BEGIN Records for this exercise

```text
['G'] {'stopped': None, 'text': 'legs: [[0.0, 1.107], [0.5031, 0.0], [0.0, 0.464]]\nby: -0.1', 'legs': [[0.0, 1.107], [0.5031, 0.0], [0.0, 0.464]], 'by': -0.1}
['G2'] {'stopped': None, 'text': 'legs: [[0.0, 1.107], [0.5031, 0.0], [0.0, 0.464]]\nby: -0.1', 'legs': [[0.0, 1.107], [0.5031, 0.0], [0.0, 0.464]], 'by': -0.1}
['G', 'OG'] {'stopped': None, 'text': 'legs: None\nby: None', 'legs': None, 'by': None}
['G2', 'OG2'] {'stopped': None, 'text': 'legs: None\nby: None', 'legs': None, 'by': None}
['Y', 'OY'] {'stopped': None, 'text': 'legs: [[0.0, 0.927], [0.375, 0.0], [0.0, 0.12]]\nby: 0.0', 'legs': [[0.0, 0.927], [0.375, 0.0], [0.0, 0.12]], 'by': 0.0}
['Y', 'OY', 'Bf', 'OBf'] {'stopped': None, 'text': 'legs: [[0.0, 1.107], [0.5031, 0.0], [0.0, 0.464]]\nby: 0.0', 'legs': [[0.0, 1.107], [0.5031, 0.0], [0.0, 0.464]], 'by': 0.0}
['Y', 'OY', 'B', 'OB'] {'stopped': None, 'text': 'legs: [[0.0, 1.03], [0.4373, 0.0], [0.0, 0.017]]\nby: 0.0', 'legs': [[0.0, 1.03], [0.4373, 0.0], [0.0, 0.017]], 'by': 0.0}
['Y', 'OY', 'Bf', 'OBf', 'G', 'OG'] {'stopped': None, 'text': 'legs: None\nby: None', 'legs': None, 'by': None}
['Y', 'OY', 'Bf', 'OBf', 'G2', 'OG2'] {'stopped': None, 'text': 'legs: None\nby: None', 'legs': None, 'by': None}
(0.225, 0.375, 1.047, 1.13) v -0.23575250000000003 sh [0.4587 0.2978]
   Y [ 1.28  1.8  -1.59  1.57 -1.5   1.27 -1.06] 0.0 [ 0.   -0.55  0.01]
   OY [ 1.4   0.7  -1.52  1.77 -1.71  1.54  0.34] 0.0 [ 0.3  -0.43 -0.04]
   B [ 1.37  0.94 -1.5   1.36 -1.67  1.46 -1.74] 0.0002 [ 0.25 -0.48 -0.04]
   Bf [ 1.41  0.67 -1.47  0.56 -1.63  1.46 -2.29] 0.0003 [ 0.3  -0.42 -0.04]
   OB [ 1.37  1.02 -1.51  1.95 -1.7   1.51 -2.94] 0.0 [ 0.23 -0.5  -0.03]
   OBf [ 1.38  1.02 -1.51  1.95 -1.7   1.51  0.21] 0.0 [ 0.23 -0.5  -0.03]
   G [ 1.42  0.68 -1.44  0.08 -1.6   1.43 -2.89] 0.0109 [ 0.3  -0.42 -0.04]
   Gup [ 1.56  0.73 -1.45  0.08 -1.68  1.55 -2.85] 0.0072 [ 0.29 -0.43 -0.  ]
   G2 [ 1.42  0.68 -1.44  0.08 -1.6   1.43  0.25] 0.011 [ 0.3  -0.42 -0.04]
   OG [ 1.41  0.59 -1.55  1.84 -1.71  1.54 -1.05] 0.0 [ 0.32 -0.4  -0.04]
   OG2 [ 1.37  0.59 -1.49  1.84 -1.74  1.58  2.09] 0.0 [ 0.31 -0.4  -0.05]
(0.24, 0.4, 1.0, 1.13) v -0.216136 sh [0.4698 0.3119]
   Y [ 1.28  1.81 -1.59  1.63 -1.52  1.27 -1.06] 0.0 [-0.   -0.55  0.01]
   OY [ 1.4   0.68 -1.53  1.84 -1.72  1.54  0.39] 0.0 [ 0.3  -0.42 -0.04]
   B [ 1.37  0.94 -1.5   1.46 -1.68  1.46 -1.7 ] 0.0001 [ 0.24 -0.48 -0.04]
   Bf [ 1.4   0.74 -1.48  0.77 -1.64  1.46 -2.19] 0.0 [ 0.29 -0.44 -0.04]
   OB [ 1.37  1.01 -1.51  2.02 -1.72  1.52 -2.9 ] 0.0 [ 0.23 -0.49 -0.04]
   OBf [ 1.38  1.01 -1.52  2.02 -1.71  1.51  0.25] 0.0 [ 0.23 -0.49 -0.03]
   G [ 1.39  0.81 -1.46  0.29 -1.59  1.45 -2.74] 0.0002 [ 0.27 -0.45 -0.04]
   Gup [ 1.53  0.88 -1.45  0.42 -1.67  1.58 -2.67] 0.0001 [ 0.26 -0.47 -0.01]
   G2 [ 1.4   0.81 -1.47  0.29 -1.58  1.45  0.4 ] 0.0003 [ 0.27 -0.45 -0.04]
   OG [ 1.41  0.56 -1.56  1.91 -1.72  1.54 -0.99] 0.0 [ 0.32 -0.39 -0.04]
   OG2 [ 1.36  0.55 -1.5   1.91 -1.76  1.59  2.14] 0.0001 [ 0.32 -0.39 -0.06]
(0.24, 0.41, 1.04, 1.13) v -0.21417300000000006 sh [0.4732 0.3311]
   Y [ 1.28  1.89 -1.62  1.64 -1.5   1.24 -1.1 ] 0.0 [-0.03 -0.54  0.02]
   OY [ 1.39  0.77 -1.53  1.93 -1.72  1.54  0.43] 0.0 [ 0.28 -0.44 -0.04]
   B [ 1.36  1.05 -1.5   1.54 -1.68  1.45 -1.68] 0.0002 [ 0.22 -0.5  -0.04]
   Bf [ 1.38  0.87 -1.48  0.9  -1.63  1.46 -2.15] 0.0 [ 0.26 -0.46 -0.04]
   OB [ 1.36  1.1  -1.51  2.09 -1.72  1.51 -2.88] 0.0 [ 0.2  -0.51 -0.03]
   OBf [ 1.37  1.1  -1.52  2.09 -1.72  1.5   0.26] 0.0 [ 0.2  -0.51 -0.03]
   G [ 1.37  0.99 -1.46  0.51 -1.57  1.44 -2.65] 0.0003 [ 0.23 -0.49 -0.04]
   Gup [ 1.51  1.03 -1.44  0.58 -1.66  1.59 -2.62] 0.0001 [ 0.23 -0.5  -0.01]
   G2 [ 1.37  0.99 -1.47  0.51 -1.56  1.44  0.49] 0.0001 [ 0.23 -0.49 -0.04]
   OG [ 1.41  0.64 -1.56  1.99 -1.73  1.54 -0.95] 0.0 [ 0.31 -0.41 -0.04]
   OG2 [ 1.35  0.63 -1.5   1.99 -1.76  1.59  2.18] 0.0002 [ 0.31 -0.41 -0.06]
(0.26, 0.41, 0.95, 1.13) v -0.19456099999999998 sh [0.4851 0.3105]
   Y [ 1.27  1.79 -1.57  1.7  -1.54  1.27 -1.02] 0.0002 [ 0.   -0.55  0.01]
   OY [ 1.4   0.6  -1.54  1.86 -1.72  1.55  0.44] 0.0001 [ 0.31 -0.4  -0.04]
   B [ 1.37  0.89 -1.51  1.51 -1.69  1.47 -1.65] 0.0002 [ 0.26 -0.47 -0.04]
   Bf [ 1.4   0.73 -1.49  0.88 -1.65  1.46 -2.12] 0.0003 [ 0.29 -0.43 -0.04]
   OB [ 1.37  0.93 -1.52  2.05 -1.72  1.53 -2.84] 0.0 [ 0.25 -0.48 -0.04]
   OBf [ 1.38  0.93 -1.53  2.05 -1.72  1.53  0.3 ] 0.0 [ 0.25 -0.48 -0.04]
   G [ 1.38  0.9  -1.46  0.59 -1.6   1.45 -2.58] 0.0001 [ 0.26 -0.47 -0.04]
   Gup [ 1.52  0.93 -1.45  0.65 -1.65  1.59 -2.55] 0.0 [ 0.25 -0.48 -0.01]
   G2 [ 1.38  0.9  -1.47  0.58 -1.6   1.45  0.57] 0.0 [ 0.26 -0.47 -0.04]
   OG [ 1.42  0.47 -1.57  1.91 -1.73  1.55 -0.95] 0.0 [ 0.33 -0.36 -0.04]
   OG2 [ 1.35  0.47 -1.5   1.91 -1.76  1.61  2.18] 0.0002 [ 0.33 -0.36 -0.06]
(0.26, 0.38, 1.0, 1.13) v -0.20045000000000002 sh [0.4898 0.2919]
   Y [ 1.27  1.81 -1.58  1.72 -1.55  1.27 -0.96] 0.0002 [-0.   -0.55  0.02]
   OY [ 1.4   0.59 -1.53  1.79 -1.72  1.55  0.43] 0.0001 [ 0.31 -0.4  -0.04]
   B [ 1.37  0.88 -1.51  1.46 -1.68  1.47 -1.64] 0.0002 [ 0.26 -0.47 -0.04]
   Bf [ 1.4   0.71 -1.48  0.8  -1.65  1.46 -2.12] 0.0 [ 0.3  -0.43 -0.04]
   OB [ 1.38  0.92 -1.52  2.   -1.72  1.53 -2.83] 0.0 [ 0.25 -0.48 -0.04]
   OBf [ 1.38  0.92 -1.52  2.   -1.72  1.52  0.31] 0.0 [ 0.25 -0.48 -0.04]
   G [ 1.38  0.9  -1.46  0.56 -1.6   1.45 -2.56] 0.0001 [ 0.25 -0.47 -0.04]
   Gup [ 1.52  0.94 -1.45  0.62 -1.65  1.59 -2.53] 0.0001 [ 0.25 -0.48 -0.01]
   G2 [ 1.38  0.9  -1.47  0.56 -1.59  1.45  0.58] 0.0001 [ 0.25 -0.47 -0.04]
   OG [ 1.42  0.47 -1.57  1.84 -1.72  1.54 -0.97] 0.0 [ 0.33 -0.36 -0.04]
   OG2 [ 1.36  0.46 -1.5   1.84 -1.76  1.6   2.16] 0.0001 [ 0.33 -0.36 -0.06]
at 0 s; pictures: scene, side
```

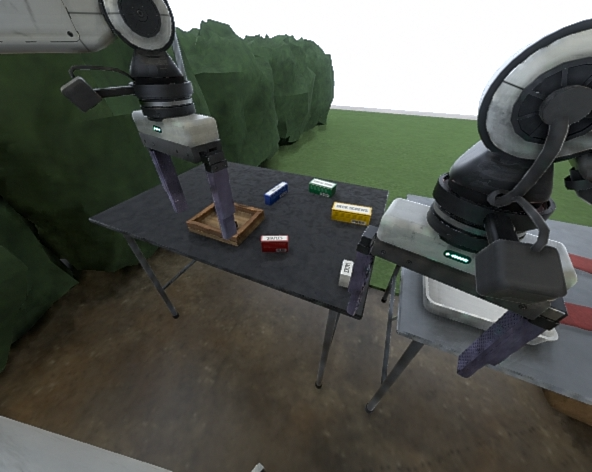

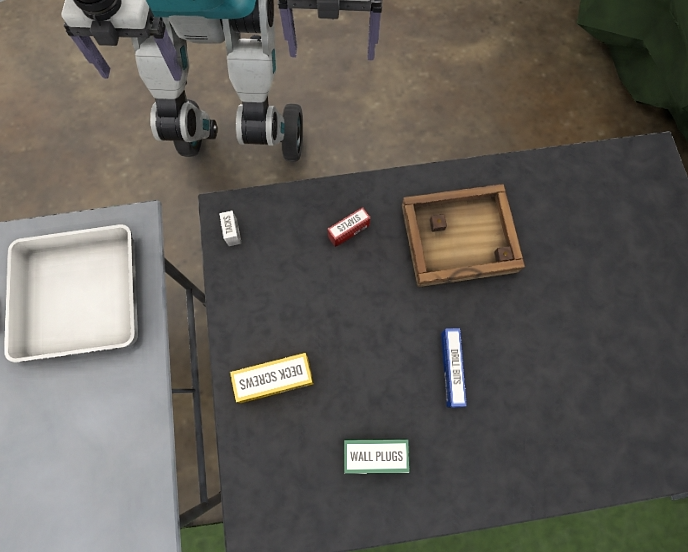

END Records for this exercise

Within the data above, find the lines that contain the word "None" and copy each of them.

['G'] {'stopped': None, 'text': 'legs: [[0.0, 1.107], [0.5031, 0.0], [0.0, 0.464]]\nby: -0.1', 'legs': [[0.0, 1.107], [0.5031, 0.0], [0.0, 0.464]], 'by': -0.1}
['G2'] {'stopped': None, 'text': 'legs: [[0.0, 1.107], [0.5031, 0.0], [0.0, 0.464]]\nby: -0.1', 'legs': [[0.0, 1.107], [0.5031, 0.0], [0.0, 0.464]], 'by': -0.1}
['G', 'OG'] {'stopped': None, 'text': 'legs: None\nby: None', 'legs': None, 'by': None}
['G2', 'OG2'] {'stopped': None, 'text': 'legs: None\nby: None', 'legs': None, 'by': None}
['Y', 'OY'] {'stopped': None, 'text': 'legs: [[0.0, 0.927], [0.375, 0.0], [0.0, 0.12]]\nby: 0.0', 'legs': [[0.0, 0.927], [0.375, 0.0], [0.0, 0.12]], 'by': 0.0}
['Y', 'OY', 'Bf', 'OBf'] {'stopped': None, 'text': 'legs: [[0.0, 1.107], [0.5031, 0.0], [0.0, 0.464]]\nby: 0.0', 'legs': [[0.0, 1.107], [0.5031, 0.0], [0.0, 0.464]], 'by': 0.0}
['Y', 'OY', 'B', 'OB'] {'stopped': None, 'text': 'legs: [[0.0, 1.03], [0.4373, 0.0], [0.0, 0.017]]\nby: 0.0', 'legs': [[0.0, 1.03], [0.4373, 0.0], [0.0, 0.017]], 'by': 0.0}
['Y', 'OY', 'Bf', 'OBf', 'G', 'OG'] {'stopped': None, 'text': 'legs: None\nby: None', 'legs': None, 'by': None}
['Y', 'OY', 'Bf', 'OBf', 'G2', 'OG2'] {'stopped': None, 'text': 'legs: None\nby: None', 'legs': None, 'by': None}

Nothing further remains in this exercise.